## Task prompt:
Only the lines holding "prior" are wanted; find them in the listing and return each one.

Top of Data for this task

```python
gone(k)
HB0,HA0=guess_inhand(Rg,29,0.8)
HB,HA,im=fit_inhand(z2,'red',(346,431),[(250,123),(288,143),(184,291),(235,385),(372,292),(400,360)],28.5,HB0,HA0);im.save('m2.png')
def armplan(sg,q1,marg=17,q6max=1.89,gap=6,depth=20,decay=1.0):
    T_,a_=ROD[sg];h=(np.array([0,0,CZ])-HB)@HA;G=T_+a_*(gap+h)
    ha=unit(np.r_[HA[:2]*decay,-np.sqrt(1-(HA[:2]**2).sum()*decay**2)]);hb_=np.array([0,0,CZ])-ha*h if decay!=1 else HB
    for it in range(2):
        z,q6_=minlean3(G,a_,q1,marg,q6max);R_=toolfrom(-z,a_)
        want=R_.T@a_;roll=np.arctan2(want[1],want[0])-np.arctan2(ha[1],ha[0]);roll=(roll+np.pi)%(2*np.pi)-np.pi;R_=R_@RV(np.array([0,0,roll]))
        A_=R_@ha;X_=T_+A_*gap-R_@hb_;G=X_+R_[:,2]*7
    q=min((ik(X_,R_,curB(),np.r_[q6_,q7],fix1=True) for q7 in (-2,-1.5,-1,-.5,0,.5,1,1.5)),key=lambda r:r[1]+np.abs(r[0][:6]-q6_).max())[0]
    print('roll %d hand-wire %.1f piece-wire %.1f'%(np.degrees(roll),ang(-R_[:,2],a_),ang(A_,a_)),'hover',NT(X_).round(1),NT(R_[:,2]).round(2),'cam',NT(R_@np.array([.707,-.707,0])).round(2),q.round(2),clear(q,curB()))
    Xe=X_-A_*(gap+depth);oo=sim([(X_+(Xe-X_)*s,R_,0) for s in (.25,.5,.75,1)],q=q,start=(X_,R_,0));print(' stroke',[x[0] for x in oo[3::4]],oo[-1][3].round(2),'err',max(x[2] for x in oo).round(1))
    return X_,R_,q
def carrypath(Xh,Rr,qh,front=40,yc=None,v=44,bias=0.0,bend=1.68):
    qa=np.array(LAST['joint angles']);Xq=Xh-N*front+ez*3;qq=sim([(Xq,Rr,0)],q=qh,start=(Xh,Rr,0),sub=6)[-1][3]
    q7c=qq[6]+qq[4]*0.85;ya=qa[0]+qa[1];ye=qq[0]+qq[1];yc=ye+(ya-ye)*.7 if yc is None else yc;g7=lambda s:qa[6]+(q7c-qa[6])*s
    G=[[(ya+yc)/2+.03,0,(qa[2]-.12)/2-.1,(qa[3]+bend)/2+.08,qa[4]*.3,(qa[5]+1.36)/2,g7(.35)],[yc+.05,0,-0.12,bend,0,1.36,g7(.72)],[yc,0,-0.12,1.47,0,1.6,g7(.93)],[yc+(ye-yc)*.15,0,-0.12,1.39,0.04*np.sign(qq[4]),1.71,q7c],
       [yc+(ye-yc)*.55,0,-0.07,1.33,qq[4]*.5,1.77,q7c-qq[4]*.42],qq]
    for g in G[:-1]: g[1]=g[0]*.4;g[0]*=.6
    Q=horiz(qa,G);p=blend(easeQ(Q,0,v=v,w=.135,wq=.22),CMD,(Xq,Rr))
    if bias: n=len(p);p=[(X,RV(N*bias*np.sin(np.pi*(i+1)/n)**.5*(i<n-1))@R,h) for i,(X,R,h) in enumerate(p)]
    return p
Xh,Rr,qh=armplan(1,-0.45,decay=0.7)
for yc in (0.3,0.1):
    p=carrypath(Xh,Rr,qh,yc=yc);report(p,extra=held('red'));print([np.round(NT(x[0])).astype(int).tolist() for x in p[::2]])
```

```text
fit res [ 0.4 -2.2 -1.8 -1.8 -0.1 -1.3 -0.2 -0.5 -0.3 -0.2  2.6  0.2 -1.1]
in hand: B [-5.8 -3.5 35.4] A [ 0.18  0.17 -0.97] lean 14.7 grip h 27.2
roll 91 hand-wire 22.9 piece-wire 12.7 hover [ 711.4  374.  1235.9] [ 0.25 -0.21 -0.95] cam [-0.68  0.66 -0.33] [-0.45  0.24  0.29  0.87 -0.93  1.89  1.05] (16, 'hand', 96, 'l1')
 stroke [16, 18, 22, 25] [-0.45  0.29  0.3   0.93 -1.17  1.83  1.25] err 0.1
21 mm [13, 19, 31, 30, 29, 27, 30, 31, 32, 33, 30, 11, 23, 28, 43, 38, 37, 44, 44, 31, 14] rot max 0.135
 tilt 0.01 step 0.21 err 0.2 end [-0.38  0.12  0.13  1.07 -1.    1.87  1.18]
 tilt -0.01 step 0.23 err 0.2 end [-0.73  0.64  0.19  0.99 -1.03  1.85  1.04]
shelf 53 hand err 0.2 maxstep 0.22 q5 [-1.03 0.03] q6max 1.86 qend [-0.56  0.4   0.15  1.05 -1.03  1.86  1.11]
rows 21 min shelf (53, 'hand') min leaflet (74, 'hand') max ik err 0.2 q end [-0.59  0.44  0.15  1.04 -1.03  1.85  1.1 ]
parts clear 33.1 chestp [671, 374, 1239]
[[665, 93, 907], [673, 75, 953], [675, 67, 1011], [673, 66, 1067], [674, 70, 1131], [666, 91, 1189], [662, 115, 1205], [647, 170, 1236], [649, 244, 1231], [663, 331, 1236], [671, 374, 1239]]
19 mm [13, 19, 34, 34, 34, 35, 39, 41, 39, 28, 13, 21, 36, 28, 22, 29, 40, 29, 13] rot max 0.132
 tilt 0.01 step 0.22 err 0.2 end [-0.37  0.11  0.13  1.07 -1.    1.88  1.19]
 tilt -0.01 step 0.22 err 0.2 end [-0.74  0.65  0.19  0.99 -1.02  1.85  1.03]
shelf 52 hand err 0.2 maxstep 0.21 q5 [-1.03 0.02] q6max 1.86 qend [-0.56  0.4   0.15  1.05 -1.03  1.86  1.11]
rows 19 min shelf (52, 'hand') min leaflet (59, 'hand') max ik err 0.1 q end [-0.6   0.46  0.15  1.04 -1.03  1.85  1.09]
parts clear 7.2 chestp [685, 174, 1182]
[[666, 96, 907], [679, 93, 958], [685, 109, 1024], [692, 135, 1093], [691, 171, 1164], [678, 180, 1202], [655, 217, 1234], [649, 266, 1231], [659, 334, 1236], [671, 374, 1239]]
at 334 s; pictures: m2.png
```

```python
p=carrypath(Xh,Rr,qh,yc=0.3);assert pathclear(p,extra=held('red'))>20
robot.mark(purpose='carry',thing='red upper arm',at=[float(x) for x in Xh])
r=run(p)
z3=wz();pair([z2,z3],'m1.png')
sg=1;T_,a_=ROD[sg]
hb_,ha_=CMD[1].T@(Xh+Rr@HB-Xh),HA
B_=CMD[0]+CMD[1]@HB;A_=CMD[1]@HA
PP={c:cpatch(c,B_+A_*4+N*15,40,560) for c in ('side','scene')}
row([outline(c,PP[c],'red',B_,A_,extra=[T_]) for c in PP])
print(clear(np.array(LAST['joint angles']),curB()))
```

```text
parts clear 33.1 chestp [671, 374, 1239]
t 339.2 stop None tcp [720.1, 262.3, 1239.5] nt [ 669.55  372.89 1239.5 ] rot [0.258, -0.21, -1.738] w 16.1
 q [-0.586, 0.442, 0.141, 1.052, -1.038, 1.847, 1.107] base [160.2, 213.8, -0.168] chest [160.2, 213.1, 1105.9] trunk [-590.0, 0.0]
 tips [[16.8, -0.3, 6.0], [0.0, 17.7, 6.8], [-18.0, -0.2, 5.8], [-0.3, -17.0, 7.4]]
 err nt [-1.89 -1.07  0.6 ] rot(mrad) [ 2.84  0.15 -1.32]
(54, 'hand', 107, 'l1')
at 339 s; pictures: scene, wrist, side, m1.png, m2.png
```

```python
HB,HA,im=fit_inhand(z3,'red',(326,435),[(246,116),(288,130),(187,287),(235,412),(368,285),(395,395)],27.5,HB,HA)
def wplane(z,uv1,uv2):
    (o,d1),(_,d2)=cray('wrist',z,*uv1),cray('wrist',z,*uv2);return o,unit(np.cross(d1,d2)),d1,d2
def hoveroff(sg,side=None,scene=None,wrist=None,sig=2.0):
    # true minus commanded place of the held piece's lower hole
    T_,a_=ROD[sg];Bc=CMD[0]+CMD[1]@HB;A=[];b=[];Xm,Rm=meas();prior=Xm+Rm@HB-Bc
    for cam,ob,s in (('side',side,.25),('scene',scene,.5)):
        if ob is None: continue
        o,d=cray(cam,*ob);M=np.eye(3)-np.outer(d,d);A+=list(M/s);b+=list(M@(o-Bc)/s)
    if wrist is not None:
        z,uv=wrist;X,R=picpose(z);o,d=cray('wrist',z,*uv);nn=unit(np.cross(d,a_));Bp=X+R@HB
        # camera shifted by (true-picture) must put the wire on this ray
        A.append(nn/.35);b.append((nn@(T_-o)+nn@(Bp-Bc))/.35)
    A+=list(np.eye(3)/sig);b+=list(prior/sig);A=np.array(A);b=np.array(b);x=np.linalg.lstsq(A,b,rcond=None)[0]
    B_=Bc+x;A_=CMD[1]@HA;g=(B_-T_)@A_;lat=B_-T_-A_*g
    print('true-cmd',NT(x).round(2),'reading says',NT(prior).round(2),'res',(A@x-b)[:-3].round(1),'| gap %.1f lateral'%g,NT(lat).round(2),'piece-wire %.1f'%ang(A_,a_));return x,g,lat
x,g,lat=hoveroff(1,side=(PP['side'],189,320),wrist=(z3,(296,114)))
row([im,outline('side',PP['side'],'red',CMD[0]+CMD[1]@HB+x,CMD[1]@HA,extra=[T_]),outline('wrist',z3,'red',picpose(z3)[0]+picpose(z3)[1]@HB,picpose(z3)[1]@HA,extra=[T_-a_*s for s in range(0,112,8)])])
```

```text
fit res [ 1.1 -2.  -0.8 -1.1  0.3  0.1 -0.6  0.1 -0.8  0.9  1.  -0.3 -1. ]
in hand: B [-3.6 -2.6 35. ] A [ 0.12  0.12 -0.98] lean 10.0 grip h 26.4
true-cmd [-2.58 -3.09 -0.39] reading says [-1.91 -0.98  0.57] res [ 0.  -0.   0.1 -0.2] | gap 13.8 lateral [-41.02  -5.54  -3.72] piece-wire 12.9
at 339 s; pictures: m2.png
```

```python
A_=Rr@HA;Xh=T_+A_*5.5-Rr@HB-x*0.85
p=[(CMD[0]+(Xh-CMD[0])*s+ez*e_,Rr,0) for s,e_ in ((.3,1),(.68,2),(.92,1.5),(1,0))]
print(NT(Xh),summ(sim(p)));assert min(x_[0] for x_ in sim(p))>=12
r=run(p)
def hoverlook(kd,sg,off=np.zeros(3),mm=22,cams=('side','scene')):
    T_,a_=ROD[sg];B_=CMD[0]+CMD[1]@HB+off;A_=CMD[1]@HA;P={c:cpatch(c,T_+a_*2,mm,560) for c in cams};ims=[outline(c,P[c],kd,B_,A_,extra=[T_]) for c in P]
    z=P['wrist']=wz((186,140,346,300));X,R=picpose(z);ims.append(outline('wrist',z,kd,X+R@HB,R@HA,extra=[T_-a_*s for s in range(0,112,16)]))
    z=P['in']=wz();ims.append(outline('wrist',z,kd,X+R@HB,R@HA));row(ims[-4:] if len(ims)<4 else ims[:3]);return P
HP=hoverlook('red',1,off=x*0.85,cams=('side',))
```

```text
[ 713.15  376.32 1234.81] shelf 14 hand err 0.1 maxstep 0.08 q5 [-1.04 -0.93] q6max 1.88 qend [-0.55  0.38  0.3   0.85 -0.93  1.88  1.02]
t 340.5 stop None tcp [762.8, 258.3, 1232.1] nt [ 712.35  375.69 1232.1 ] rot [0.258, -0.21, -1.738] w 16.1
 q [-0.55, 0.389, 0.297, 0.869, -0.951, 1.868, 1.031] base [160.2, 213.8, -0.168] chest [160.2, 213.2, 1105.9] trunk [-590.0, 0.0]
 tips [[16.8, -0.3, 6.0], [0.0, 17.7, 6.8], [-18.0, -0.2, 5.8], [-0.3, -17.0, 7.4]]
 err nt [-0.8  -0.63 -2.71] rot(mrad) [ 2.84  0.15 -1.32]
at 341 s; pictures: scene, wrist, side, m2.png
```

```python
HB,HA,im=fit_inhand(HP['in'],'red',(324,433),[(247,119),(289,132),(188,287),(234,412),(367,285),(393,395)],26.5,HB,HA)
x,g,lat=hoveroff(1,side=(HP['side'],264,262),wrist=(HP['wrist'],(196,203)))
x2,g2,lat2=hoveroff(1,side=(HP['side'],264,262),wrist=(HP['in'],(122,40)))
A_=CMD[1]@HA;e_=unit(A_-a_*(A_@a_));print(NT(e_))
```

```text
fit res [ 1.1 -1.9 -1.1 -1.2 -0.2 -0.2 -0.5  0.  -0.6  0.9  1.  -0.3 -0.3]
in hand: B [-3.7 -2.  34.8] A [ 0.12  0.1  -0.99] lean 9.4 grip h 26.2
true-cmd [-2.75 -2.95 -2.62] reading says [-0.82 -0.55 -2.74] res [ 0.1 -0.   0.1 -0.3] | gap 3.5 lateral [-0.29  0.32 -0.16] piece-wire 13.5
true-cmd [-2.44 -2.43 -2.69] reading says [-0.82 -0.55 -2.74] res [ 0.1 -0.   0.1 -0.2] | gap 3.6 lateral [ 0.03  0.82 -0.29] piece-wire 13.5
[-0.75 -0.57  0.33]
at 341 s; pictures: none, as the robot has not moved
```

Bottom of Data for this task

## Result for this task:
    T_,a_=ROD[sg];Bc=CMD[0]+CMD[1]@HB;A=[];b=[];Xm,Rm=meas();prior=Xm+Rm@HB-Bc
    A+=list(np.eye(3)/sig);b+=list(prior/sig);A=np.array(A);b=np.array(b);x=np.linalg.lstsq(A,b,rcond=None)[0]
    print('true-cmd',NT(x).round(2),'reading says',NT(prior).round(2),'res',(A@x-b)[:-3].round(1),'| gap %.1f lateral'%g,NT(lat).round(2),'piece-wire %.1f'%ang(A_,a_));return x,g,lat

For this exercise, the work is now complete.